The block bitmap is a bitmap indicating which blocks in the group have been allocated. If the bit is set then the block is allocated. The size of the bitmap is (blocks_per_group / 8) / block_size;// with both divisions rounded up.

It is necessary to find out which group a particular group is in to be able to look up the bitmap. The group = ((block_number - 1) / blocks_per_group) + 1; // rounded up

The block in that group is then block_number - (group * blocks_per_group)

The inode bitmap is essentially the same as the block bitmap, but indicates which inodes are allocated. The size of the inode bitmpap is (inodes_per_group / 8) / block_size;// with both divisions rounded up.

The same calculations can be used for finding the group of a particular inode. The group = ((INode_number - 1) / INodes_per_group) + 1; // rounded up

The inode in that group is then INode_Number - (Group * INodes_per_group)

The inode table is an array of the inodes for that particular group. Again, the first entry is for the first inode in that group.

field name type description
i_mode USHORT File mode
i_uid USHORT Owner Uid
i_size ULONG Size in bytes
i_atime ULONG Access time
i_ctime ULONG Creation time
i_mtime ULONG Modification time
i_dtime ULONG Deletion Time
i_gid USHORT Group Id
i_links_count USHORT Links count
i_blocks ULONG Blocks count
i_flags ULONG File flags
i_reserved1 ULONG OS dependent
i_block ULONG[15] Pointers to blocks
i_version ULONG File version (for NFS)
i_file_acl ULONG File ACL
i_dir_acl ULONG Directory ACL
i_faddr ULONG Fragment address
i_frag UCHAR Fragment number
i_fsize UCHAR Fragment size
i_pad1 USHORT  
i_reserved2 ULONG[2]  

The file mode is a set of flags that specify the type of file and the access permissions

identifier value comment
S_IFMT F000 format mask
S_IFSOCK A000 socket
S_IFLNK C000 symbolic link
S_IFREG 8000 regular file
S_IFBLK 6000 block device
S_IFDIR 4000 directory
S_IFCHR 2000 character device
S_IFIFO 1000 fifo
S_ISVTX 0200 sticky bit
S_IRWXU 01C0 user mask
S_IRUSR 0100 read
S_IWUSR 0080 write
S_IXUSR 0040 execute
S_IRWXG 0038 group mask
S_IRGRP 0020 read
S_IWGRP 0010 write
S_IXGRP 0008 execute
S_IRWXO 0007 other mask
S_IROTH 0004 read
S_IWOTH 0002 write
S_IXOTH 0001 execute

The i_block entry is an array of block addresses. The first EXT2_NDIR_BLOCKS (12) are direct block addresses. The data in these blocks is the content of the file. (According to ???, ??% of files in a unix environment are less than 12k, assuming a 1k block size the decision to use 12 direct blocks makes a lot of sense).

The next block EXT2_IND_BLOCK in the indirect block. This is the address of a block which contains a list of addresses of blocks which contain the data. There are block_size / sizeof(ULONG) addresses in this block.

The EXT2_DIND_BLOCK is similar, but it is a double indirect block.
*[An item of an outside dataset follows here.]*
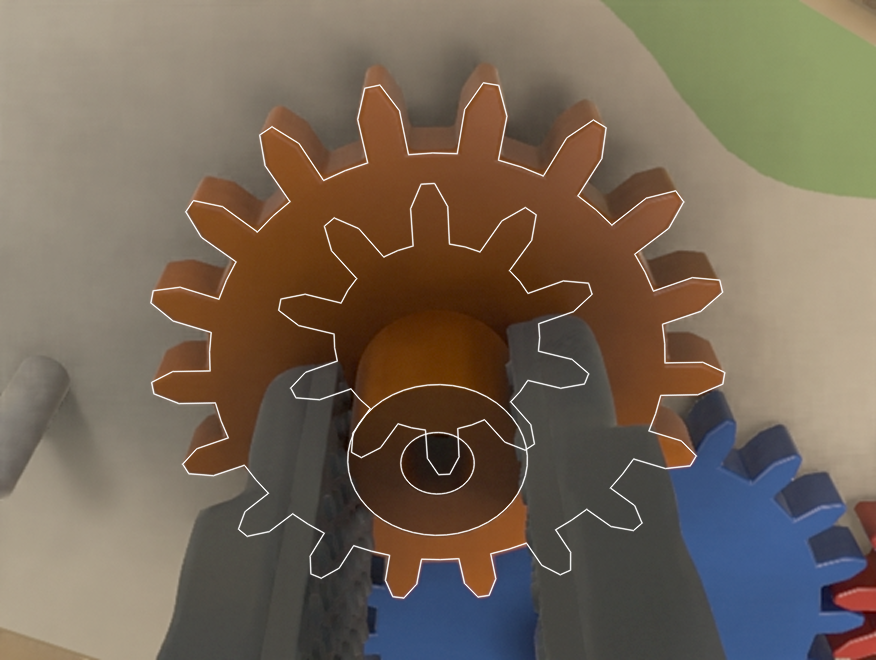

It contains the address of a block which has a list of indirect block addresses. Each indirect block then has another list is blocks.

The EXT2_TIND_BLOCK is similar again, but it is the triple indirect block. It contains a list of double indirect blocks etc.
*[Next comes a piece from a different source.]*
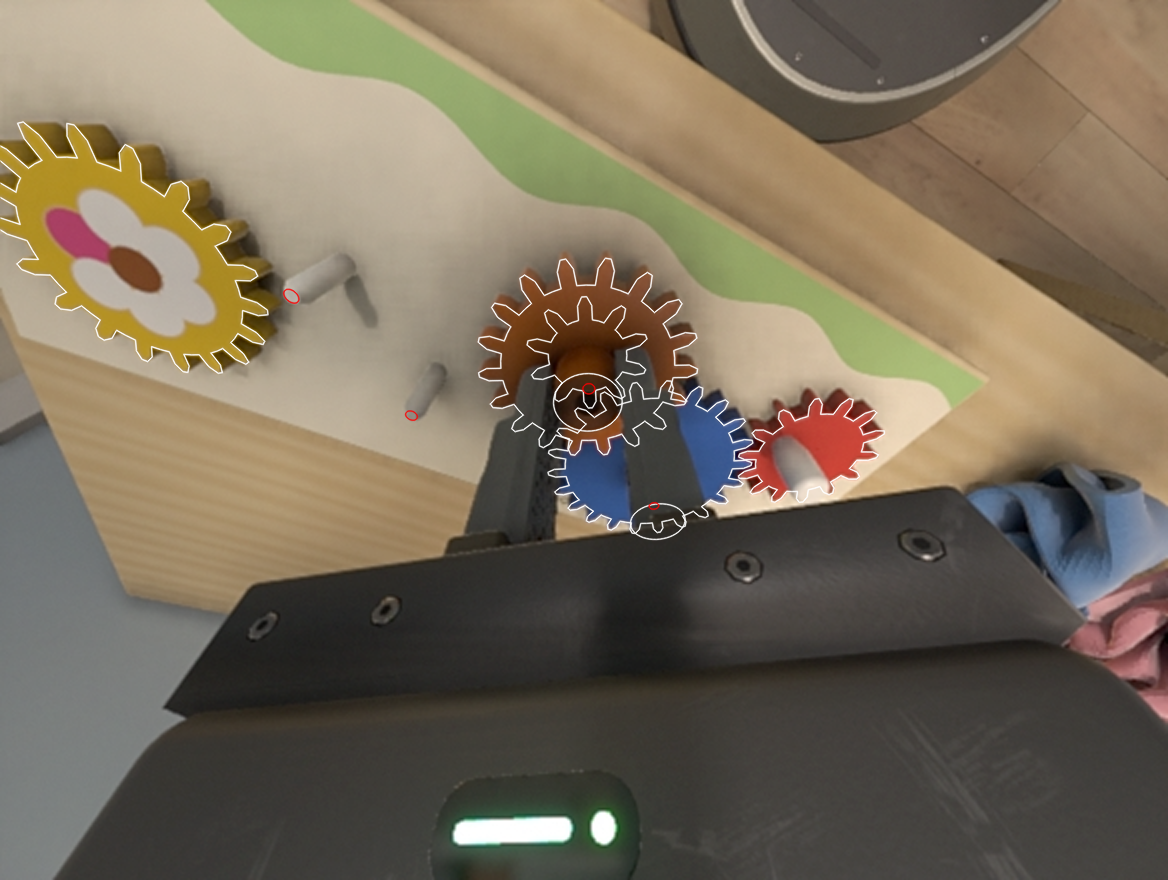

Now that you know how to find and read inodes, you can start to read the files. There are a set of special inodes which are reserved for certain purposes. These include

indetifier value description
EXT2_BAD_INO 1 Bad blocks inode
EXT2_ROOT_INO 2 Root inode
EXT2_BOOT_LOADER_INO 5 Boot loader inode
EXT2_UNDEL_DIR_INO 6 Undelete directory inode
EXT2_FIRST_INO 11 First non reserved inode

The most important inode here is the root inode. This is the inode at the root of the file system. This inode is a directory, which like all directories has the following structure:

field name type description
inode ULONG address if inode
rec_len USHORT length of this record
name_len USHORT length of file name
name CHAR[0] the file name

A directory is a list of these structures. The structures can not pass over a block boundary, so the last record is extended to fill the block. And entry with an inode of 0 should be ignored.